Geopolitically, Russia, India, and China have just sent a powerful
message westward: they are busy fine-tuning a complex trilateral strategy for
setting up a network of economic corridors the Chinese call “new silk roads” across Eurasia.
Beijing is also organizing a maritime version of
the same, modeled on the feats of Admiral Zheng He who, in the Ming dynasty,
sailed the “western seas” seven times, commanding fleets of more than 200
vessels.
Meanwhile, Moscow and Beijing are at work planning a new
high-speed rail remix of the fabled
Trans-Siberian Railroad. And Beijing is committed to translating its growing strategic
partnership with Russia into crucial financial and economic help, if a
sanctions-besieged Moscow, facing a disastrous oil price war, asks for it.

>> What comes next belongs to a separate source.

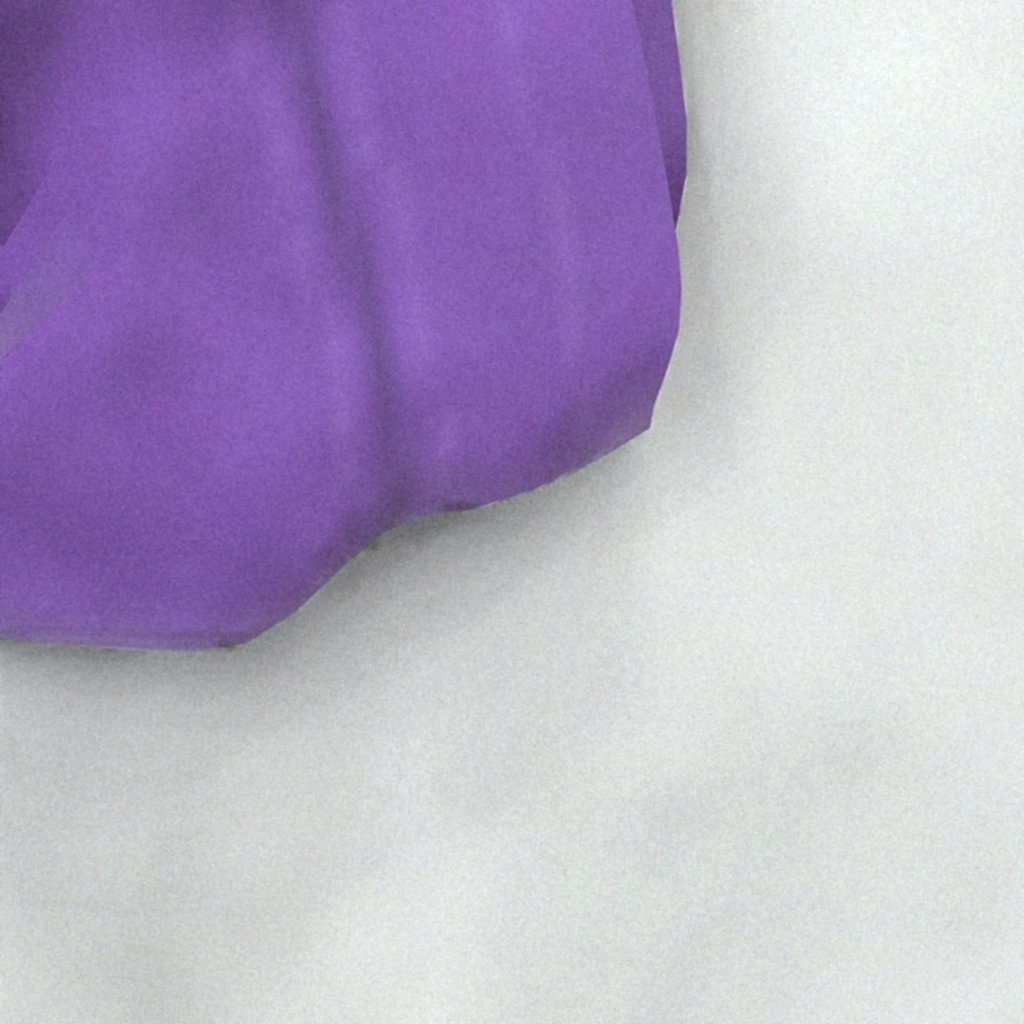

To China’s south, Afghanistan, despite the 13-year
American war still being fought there, is fast moving into its economic orbit,
while a planned China-Myanmar oil pipeline is seen
as a game-changing reconfiguration of the flow of Eurasian energy across what
I’ve long called Pipelineistan.
And this is just part of the frenetic action shaping what the Beijing
leadership defines as the New Silk Road Economic Belt and the Maritime Silk
Road of the twenty-first century. We’re talking about a vision of creating a
potentially mind-boggling infrastructure, much of it from scratch, that will
connect China to Central Asia, the Middle East, and Western Europe. Such a
development will include projects that range from upgrading the ancient silk
road via Central Asia to developing a Bangladesh-China-India-Myanmar economic
corridor; a China-Pakistan corridor through Kashmir; and a new maritime
silk road that will extend from southern China all the way, in reverse Marco
Polo fashion, to Venice.
Don’t think of this as the twenty-first-century Chinese equivalent of
America’s post-World War II Marshall Plan for Europe, but as something far more
ambitious and potentially with a far vaster reach.
China as a Mega-City
If you are following this frenzy of economic planning from Beijing, you end
up with a perspective not available in Europe or the U.S. Here, red-and-gold
billboards promote President Xi Jinping’s much ballyhooed new tagline for the
country and the century, “the Chinese Dream” (which brings to mind “the
American Dream” of another era). No subway station is without them. They are a
reminder of why 40,000 miles of brand
new high-speed rail is considered so essential to the country’s future. After
all, no less than 300 million Chinese have, in the last three decades, made a
paradigm-breaking migration from the countryside to exploding urban areas in
search of that dream.
Another 350 million are expected to be on the way, according to a McKinsey Global Institute study.
From 1980 to 2010, China’s urban population grew by 400 million, leaving the
country with at least 700 million urban dwellers. This figure is expected to
hit one billion by 2030, which means tremendous stress on cities,
infrastructure, resources, and the economy as a whole, as well as near-apocalyptic air pollution
levels in some major cities.
Already 160 Chinese cities boast populations of more than one million.
(Europe has only 35.) No less than 250 Chinese cities have tripled their GDP
per capita since 1990, while disposable income per capita is up by 300%.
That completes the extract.